—N'étais-tu pas l'héritière légale de ton fils Michel Bellard, officiellement décédé?»
Louise élargit ses yeux d'étonnement.
—«Je n'avais jamais pensé à cela,» dit-elle. Et elle ajouta, tandis que, lentement, la réflexion se dégageait dans son esprit: «Ça ne fait rien. C'était sacré. Jamais on ne m'aurait persuadée que j'avais des droits sur ces choses précieuses.»
Michel la considéra avec un singulier sourire, demi narquois, demi ému. Puis il dit,—et ce fut toute l'expression de sa gratitude:
—«C'est épatant, ça!»
Cependant, l'idée de ces joyaux, de ces pierreries, de cet or, qui gisaient en lieu sûr pour lui, le faisait trembler de joie, lui ôtait, pour l'instant, son désir de vengeance. Sa hâte, fébrilement, éclata. Il aurait voulu courir et s'en emparer tout de suite. L'après-midi était trop avancé. Il décida de se rendre le lendemain matin dans les souterrains de Solgrès. Maman Louison, proposa-t-il, l'accompagnerait. Celle-ci n'en vit pas la nécessité.

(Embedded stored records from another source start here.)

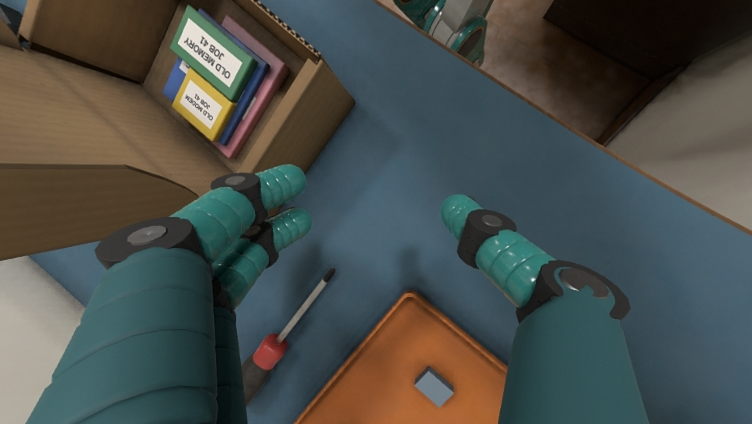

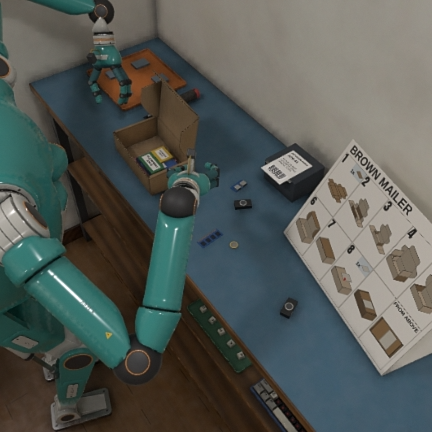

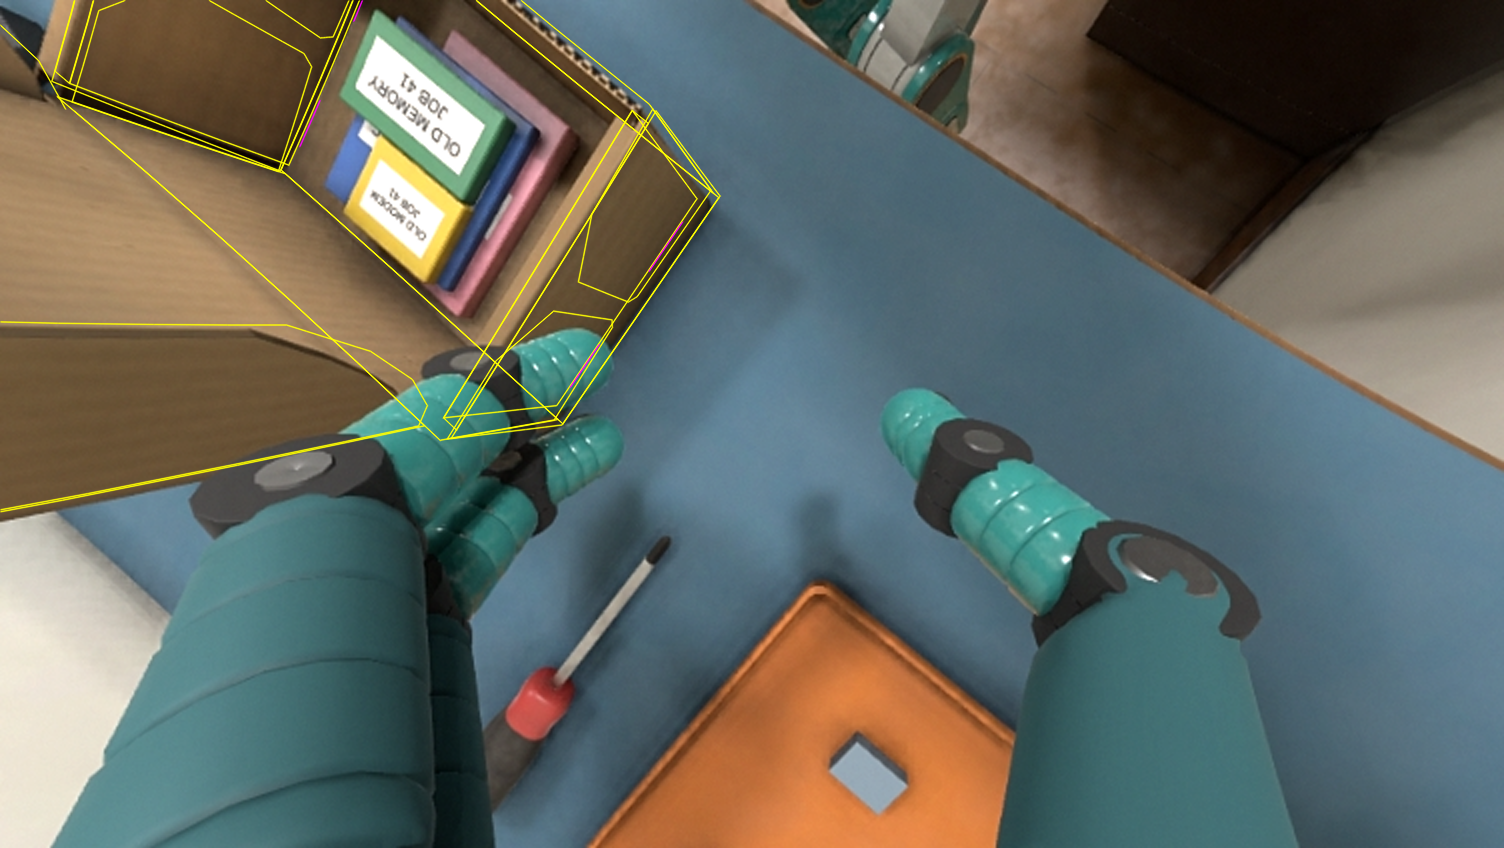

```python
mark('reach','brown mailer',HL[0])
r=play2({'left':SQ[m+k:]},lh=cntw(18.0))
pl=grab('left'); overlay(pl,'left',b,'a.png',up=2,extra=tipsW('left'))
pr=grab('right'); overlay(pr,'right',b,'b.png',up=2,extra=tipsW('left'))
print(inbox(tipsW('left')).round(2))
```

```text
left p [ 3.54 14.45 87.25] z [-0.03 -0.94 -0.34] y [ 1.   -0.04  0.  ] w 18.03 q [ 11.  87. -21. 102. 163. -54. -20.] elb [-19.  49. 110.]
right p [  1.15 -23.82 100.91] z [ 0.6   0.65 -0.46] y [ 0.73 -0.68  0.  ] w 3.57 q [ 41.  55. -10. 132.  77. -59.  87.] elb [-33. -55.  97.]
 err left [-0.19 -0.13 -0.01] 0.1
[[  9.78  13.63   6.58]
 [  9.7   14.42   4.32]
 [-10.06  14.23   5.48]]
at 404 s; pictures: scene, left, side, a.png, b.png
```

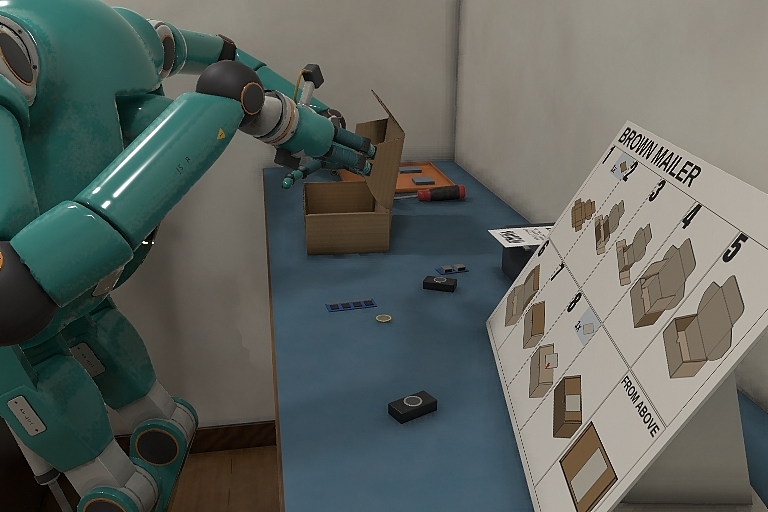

—«Cela me ferait mal,» soupira-t-elle. «Il me semblerait que je déterre cette pauvre marquise Armande, que je vais faire sauter hors de terre son cœur saignant. T'ai-je dit, mon petit, que le mien est atteint? Oui, j'ai une maladie de cœur. Épargne-moi. Je te décrirai si bien la place que tu la retrouveras sans peine.
—J'entrerai dans le souterrain par les bois,» fit Michel. Je n'aurai pas besoin de pénétrer sur le domaine.
—Retrouveras-tu facilement l'ouverture?
—Que oui! J'y ai joué assez souvent. Nous faisions les brigands dans les cavernes avec mes petits camarades du village. Mais c'est heureux qu'il y ait des issues au dehors. Car monsieur de Malboise ne doit pas prêter au premier venu la clef de la porte de fer.